22 de marzo de 2013

Con tus impuestos hago mi marketing


Publicado en Los Tiempos y Página Siete. Foto: Sergio Llobet.

Era 1997 y la Alcaldía de Cochabamba había preparado una premiación a los campeones intercolegiales de los distintos deportes. El colegio en el que estudiaba había logrado el título en atletismo. Era la primera premiación que yo recibía de una autoridad política, y en este caso nada menos que del Alcalde, un excapitán del ejército que por aquellos días gozaba de gran popularidad en la ciudad y se autoapodaba “Bombón”.
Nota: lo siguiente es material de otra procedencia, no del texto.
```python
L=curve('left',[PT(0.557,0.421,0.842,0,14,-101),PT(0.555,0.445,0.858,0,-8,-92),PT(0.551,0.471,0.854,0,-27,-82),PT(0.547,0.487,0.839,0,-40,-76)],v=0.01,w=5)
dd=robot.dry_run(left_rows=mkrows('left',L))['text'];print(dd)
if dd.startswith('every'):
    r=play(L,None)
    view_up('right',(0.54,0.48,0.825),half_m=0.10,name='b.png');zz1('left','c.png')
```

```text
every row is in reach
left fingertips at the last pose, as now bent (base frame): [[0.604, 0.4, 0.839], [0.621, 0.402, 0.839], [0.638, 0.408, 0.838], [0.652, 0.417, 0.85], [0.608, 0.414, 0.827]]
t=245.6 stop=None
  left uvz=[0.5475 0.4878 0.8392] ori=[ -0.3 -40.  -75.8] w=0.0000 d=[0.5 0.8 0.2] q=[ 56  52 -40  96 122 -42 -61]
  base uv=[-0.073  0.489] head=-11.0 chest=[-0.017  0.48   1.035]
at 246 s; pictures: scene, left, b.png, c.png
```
Formamos una línea recta los 10 integrantes del equipo en el escenario de la Casa de la Cultura, lugar que había visitado muchas veces para ver obras de teatro, y el edil gentilmente nos fue entregando las medallas, uno a uno. Luego de un par de fotos, observamos inmediatamente nuestra presea con curiosidad. Sorpresa la nuestra cuando vimos que en una cara de la medalla estaba el escudo del municipio y en la otra relucía en alto relieve una inscripción que decía ¡Felicidades Manfred!, acompañada de esa paloma que representaba el logo de su hoy extinto partido político, NFR. Nos miramos con algunos compañeros y nos entró la risa nerviosa, pero el asunto no fue a más. Nunca entendí si esa era una felicitación suya a los deportistas o nosotros le felicitábamos a él. Imagino que la ambigüedad era parte de la estrategia.
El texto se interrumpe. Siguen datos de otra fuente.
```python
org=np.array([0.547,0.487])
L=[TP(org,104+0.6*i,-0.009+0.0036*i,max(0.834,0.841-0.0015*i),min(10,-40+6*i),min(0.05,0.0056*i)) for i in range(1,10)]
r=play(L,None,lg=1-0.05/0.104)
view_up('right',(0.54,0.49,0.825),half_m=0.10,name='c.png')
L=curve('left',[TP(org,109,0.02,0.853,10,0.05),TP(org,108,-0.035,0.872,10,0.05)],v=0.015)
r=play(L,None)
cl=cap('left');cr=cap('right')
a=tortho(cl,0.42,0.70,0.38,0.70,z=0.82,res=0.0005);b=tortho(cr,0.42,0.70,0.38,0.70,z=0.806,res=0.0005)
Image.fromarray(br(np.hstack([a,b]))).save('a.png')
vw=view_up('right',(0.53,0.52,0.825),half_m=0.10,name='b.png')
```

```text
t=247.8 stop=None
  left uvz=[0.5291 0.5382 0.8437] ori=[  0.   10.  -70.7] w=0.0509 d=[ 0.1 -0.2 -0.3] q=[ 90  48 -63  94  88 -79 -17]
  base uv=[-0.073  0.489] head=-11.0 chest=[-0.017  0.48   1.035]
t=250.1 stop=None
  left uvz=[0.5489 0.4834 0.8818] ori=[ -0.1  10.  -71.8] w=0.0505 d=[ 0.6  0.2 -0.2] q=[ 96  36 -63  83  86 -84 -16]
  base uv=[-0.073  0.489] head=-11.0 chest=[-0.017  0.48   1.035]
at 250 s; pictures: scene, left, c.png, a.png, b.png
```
Desde ese entonces he podido participar en numerosos juegos deportivos nacionales. Ese mismo año en los “Juegos Deportivos Estudiantiles Gonzalo Sánchez de Lozada”, y el siguiente en los “Juegos Nacionales Hugo Bánzer”. Hoy en día los juegos se llaman “Evo Morales”. Todos estos entramados deportivos jamás han podido dejar de lado ese afán de propaganda y autobombo heredado de tiempos coloniales, publicidad gratuita para el político portador del nombre, pero de gran rentabilidad en cuanto a marketing político.
Lo que estos individuos hacen no es nuevo. Es una herencia directa del absolutismo y de la monarquía ibérica, que sigue con la tradición de honrar a su monarca, símbolo y seña de la españolidad por herencia, no por mérito. No se crean que allí no pasa: en todos los deportes se juega la Copa del Rey y de la Reina; y los premios culturales, científicos y deportivos más importantes se llaman Príncipe de Asturias.
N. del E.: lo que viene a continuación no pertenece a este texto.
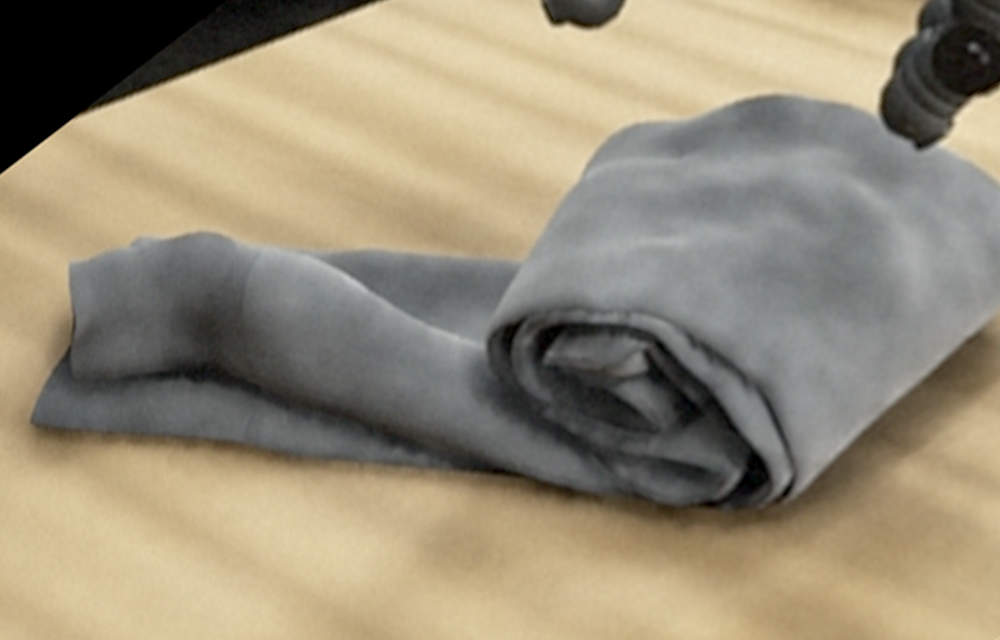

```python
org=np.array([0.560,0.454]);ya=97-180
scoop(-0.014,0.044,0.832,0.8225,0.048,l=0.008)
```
Mucho más raro es ver en países anglosajones o en repúblicas modernas propaganda política en actos patrocinados con dinero público de mandatarios o autoridades en ejercicio. Las estatuas gigantes o el cambio de nombre de ciudades enteras es más bien un rasgo que recuerda a los resabios estalinistas, que acabaron como acabaron.
Estos días se ha armado un gran revuelo por el afán de algunos servidores públicos de rebautizar el aeropuerto orureño con el nombre del presidente del Estado Plurinacional. A mí los nombres de aeropuertos me tienen sin cuidado, inclusive sería proclive a vender o alquilar los mismos, como se hace en muchos de los estadios y teatros alrededor del planeta. Lo que me agrada menos es que si un faraón o un megalómano –o su jefe de campaña– quiere tener su nombre o marca al frente de estas infraestructuras, pague su capricho con fondos provenientes de las arcas públicas y de los impuestos del ciudadano.
Y que esta repugnante práctica haya sucedido durante años, que ocurra en España o en Irak, no defiende el hecho mismo. Que probablemente los mismos políticos y autoridades no lo hayan exigido puede ser cierto, pero que se rodeen de llunkus, serviles cortesanos y áulicos, eso es un signo inequívoco y peligroso para todos.